I am behind on my rent. I let the owners of the hotel/apartment know. So right now I’m I’m behind about $1000. I’m hoping in the next few weeks so I can make that up. Of course, the next round of rent is due in a couple of days so I don’t know how long they’ll tolerate me but I’m trying my best God please God protect me.
Dear friends and prayer warriors… I feel like Job. My family is gone. I suffer in deep sadness each day when I contemplate them. I dream about my family and wake up and no one‘s there. I hear the voice of a small child and it causes me to turn around thinking my son is there and he’s not. I’m so sad.
I love God with all my heart. Of course, when I say God, I’m talking about Jesus, the spirit, etc. I am a Christian.
I’m just exhausted from all of this. I want my weeping to be turned into joy. I want my sadness to be turned into celebration. Please God hear my voice and answer my prayers.
Last weekend, I was in a bad situation. I pray that God would let me see a sign that he was with me.
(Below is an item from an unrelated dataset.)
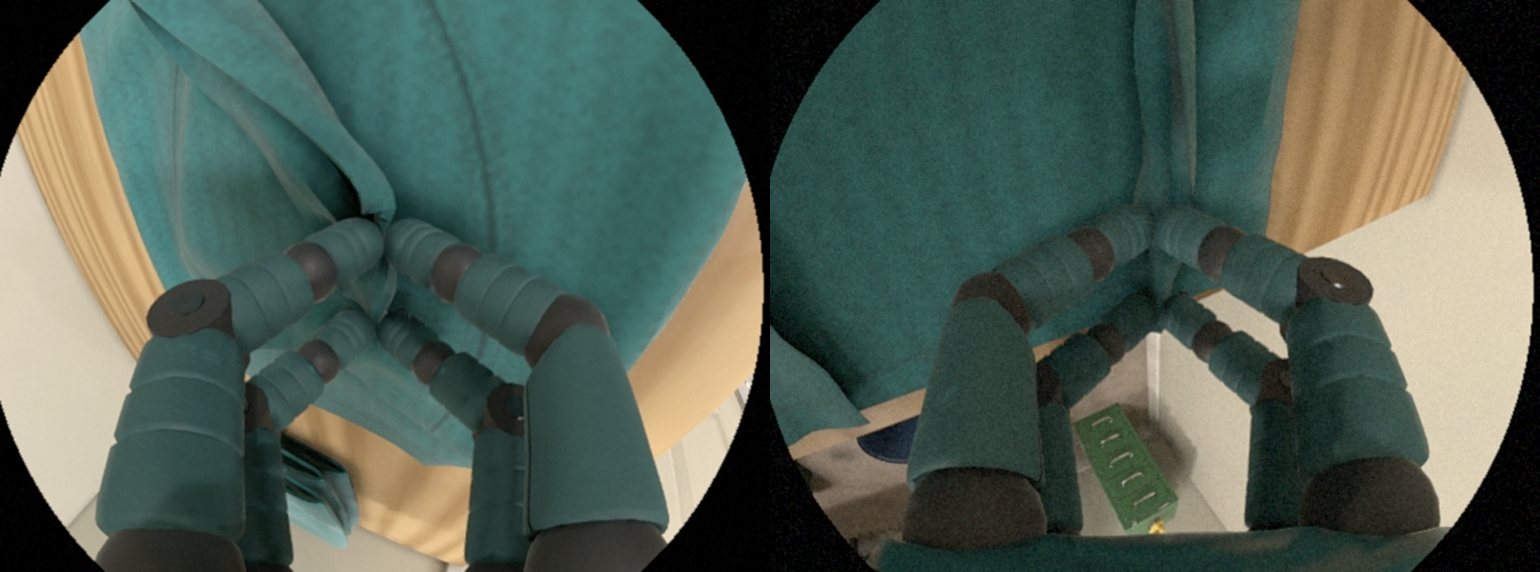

For me, I love the rain. It’s been assigned for me many times in my life (Acts 14:17). However, up here right now no rain due to winter. So second is seeing moose. I took a random order on gig work and it took me down the road in which I found two moose sleeping on the side of the road I was amazed because God took me down that road where they were at. They gave me strength.
Please pray for me
I’m deeply saddened. I need strength.
Family reconciliation
A good solid job
A nice place to live
I’m tired of being sad. I’m tired of being depressed. I’m tired of wanting death.
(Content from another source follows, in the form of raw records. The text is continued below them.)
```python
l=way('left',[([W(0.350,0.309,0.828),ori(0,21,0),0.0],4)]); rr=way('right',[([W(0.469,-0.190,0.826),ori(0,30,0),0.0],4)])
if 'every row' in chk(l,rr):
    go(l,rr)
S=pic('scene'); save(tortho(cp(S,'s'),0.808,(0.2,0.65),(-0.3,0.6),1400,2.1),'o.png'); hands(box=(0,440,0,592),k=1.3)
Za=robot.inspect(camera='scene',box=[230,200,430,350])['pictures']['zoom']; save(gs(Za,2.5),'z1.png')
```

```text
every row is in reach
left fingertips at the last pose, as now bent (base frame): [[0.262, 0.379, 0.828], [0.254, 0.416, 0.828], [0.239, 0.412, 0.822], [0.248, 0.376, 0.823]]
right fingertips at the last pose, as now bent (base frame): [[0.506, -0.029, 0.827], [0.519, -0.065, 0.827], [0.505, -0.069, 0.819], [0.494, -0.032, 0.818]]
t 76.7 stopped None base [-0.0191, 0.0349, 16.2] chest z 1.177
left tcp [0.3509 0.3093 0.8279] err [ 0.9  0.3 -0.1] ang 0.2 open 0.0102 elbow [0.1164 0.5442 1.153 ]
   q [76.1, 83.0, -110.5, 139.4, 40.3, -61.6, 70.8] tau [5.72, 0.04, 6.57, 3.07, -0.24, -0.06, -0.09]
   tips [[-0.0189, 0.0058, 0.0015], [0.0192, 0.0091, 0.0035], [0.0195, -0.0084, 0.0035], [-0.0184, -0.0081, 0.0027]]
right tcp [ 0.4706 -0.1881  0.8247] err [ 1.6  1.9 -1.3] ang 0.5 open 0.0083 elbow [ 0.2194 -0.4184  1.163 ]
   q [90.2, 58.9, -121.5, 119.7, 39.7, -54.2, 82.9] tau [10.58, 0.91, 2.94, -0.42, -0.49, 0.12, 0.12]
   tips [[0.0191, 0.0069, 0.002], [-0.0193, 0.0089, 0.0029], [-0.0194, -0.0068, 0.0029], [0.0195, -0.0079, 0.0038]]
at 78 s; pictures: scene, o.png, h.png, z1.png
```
My wife did some horrible things to me. I stand prepared to forgive her. I stand prepared to love her, like Jesus love the church. I stand prepared….
Thank you for praying for me.
I have suffered greatly. I have seen the hand a guide again and again in different ways. I trust him. I trust he’s working in my life. I trust he’s making provision in various ways.
I’m just exhausted.
I find myself getting jealous and some small way when I see others that seem to be living so simply and so easily. They’re cruising around and they’re nice SUV your car. They’re buying groceries just like a normal family wood. They’re going to their home and enjoying their evening just like a normal family wood. Meanwhile, I am out here, struggling in tears just trying to keep it together.